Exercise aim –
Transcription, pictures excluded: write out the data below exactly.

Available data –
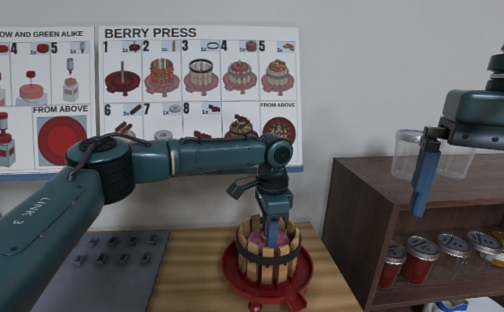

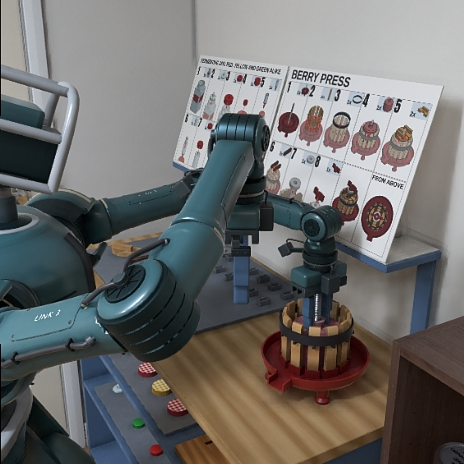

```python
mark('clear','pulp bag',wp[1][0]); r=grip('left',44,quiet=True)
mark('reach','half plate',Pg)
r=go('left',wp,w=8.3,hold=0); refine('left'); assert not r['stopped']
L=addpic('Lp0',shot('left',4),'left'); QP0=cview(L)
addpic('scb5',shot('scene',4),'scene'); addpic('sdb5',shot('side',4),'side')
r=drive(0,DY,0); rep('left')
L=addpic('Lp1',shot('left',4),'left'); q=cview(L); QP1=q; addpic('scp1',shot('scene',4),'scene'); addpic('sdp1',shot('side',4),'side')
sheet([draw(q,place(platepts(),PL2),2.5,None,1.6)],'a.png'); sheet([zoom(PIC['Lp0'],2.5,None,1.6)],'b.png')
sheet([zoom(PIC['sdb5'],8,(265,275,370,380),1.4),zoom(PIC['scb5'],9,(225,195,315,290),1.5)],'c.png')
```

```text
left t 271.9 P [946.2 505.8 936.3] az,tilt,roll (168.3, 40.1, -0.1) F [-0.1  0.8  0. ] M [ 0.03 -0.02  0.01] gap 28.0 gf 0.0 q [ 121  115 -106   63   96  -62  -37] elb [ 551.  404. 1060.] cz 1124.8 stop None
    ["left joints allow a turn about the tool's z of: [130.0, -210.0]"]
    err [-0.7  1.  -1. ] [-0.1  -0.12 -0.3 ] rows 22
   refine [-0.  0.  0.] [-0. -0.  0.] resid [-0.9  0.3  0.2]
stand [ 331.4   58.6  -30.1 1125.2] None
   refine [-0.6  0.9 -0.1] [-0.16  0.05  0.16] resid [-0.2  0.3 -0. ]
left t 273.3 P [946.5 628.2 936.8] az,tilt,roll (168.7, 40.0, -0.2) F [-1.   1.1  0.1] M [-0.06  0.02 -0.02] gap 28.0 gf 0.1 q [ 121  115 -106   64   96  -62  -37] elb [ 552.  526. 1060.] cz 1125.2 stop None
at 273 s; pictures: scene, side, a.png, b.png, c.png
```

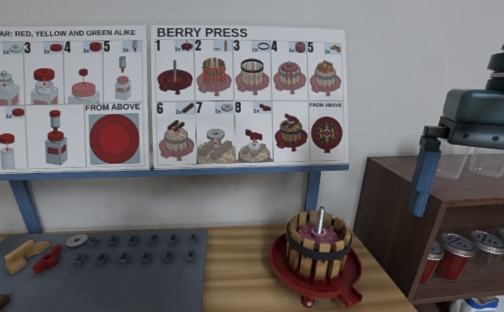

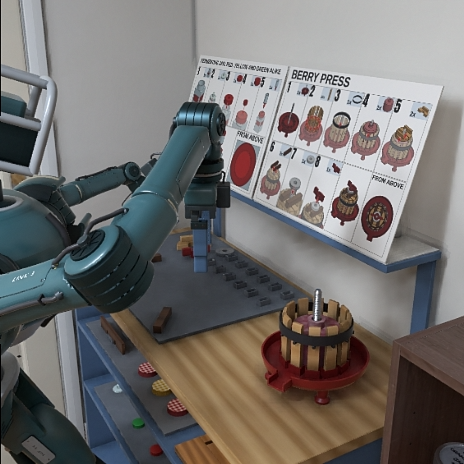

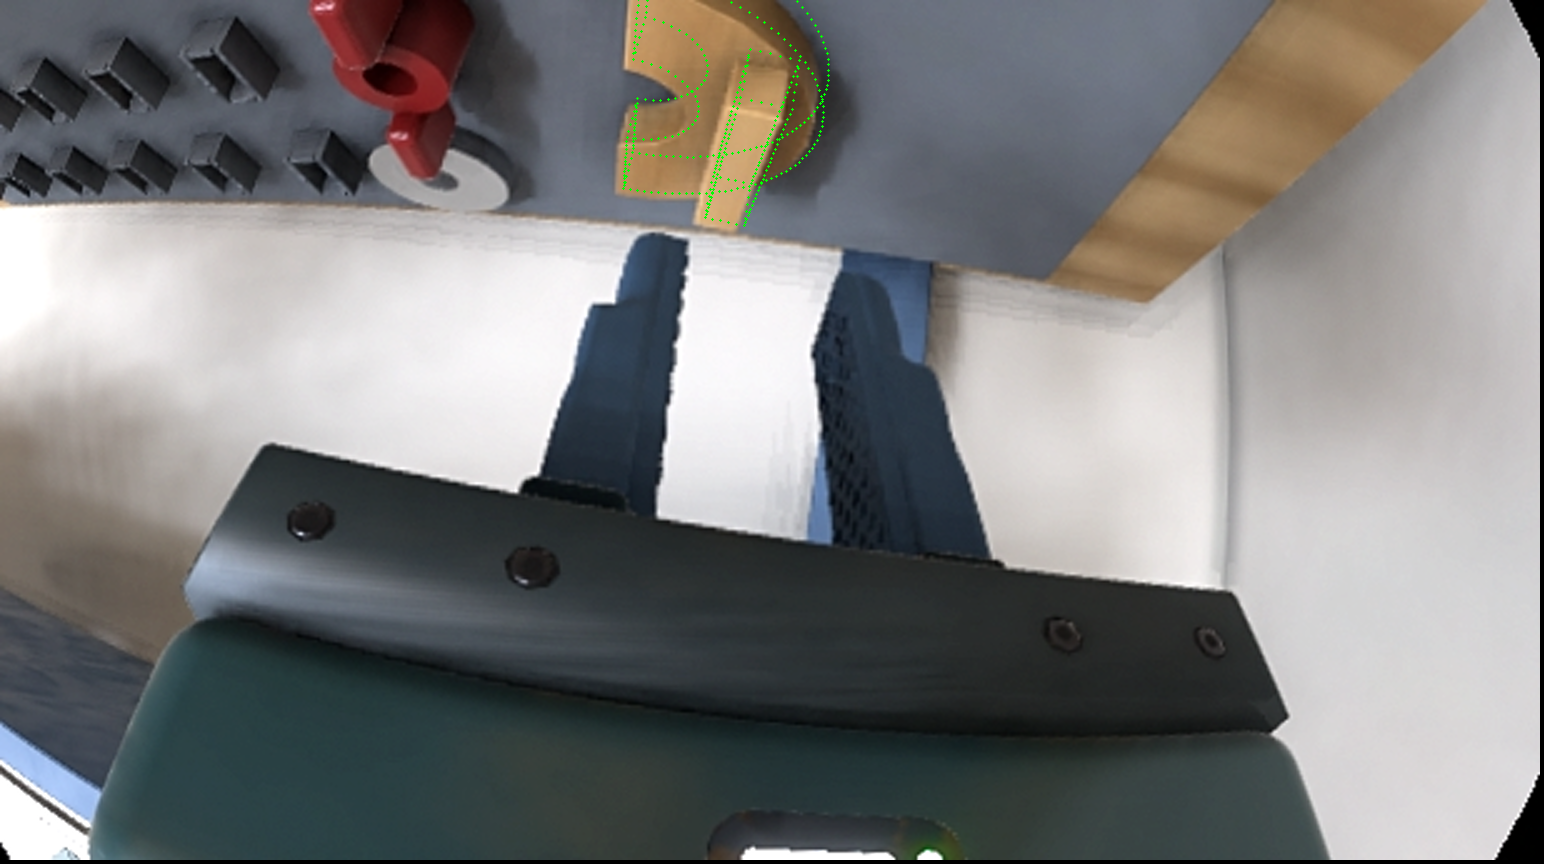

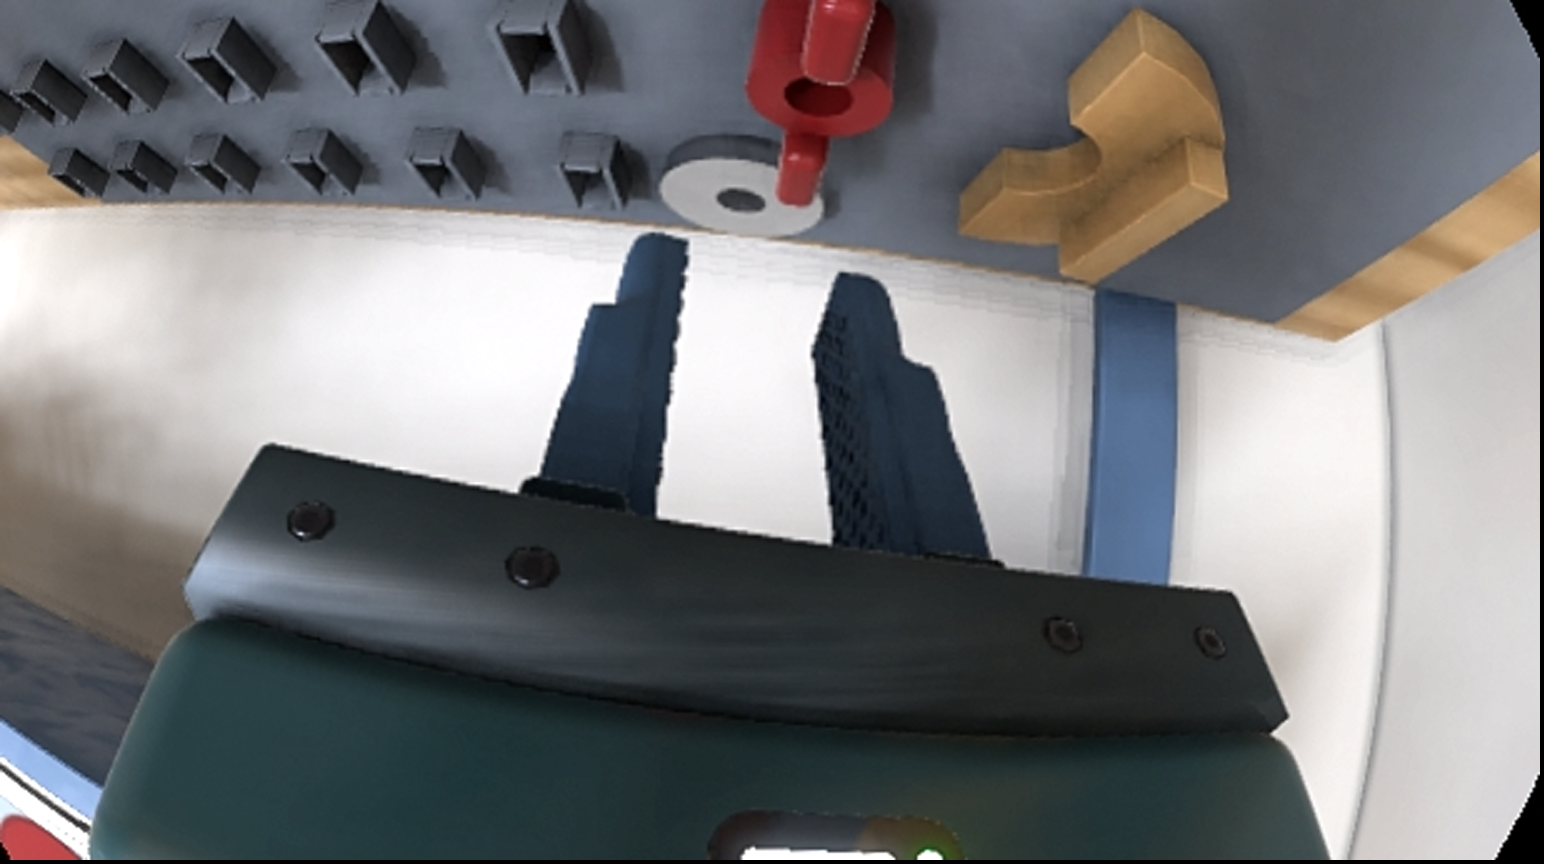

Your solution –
```python
mark('clear','pulp bag',wp[1][0]); r=grip('left',44,quiet=True)
mark('reach','half plate',Pg)
r=go('left',wp,w=8.3,hold=0); refine('left'); assert not r['stopped']
L=addpic('Lp0',shot('left',4),'left'); QP0=cview(L)
addpic('scb5',shot('scene',4),'scene'); addpic('sdb5',shot('side',4),'side')
r=drive(0,DY,0); rep('left')
L=addpic('Lp1',shot('left',4),'left'); q=cview(L); QP1=q; addpic('scp1',shot('scene',4),'scene'); addpic('sdp1',shot('side',4),'side')
sheet([draw(q,place(platepts(),PL2),2.5,None,1.6)],'a.png'); sheet([zoom(PIC['Lp0'],2.5,None,1.6)],'b.png')
sheet([zoom(PIC['sdb5'],8,(265,275,370,380),1.4),zoom(PIC['scb5'],9,(225,195,315,290),1.5)],'c.png')
```

```text
left t 271.9 P [946.2 505.8 936.3] az,tilt,roll (168.3, 40.1, -0.1) F [-0.1  0.8  0. ] M [ 0.03 -0.02  0.01] gap 28.0 gf 0.0 q [ 121  115 -106   63   96  -62  -37] elb [ 551.  404. 1060.] cz 1124.8 stop None
    ["left joints allow a turn about the tool's z of: [130.0, -210.0]"]
    err [-0.7  1.  -1. ] [-0.1  -0.12 -0.3 ] rows 22
   refine [-0.  0.  0.] [-0. -0.  0.] resid [-0.9  0.3  0.2]
stand [ 331.4   58.6  -30.1 1125.2] None
   refine [-0.6  0.9 -0.1] [-0.16  0.05  0.16] resid [-0.2  0.3 -0. ]
left t 273.3 P [946.5 628.2 936.8] az,tilt,roll (168.7, 40.0, -0.2) F [-1.   1.1  0.1] M [-0.06  0.02 -0.02] gap 28.0 gf 0.1 q [ 121  115 -106   64   96  -62  -37] elb [ 552.  526. 1060.] cz 1125.2 stop None
at 273 s; pictures: scene, side, a.png, b.png, c.png
```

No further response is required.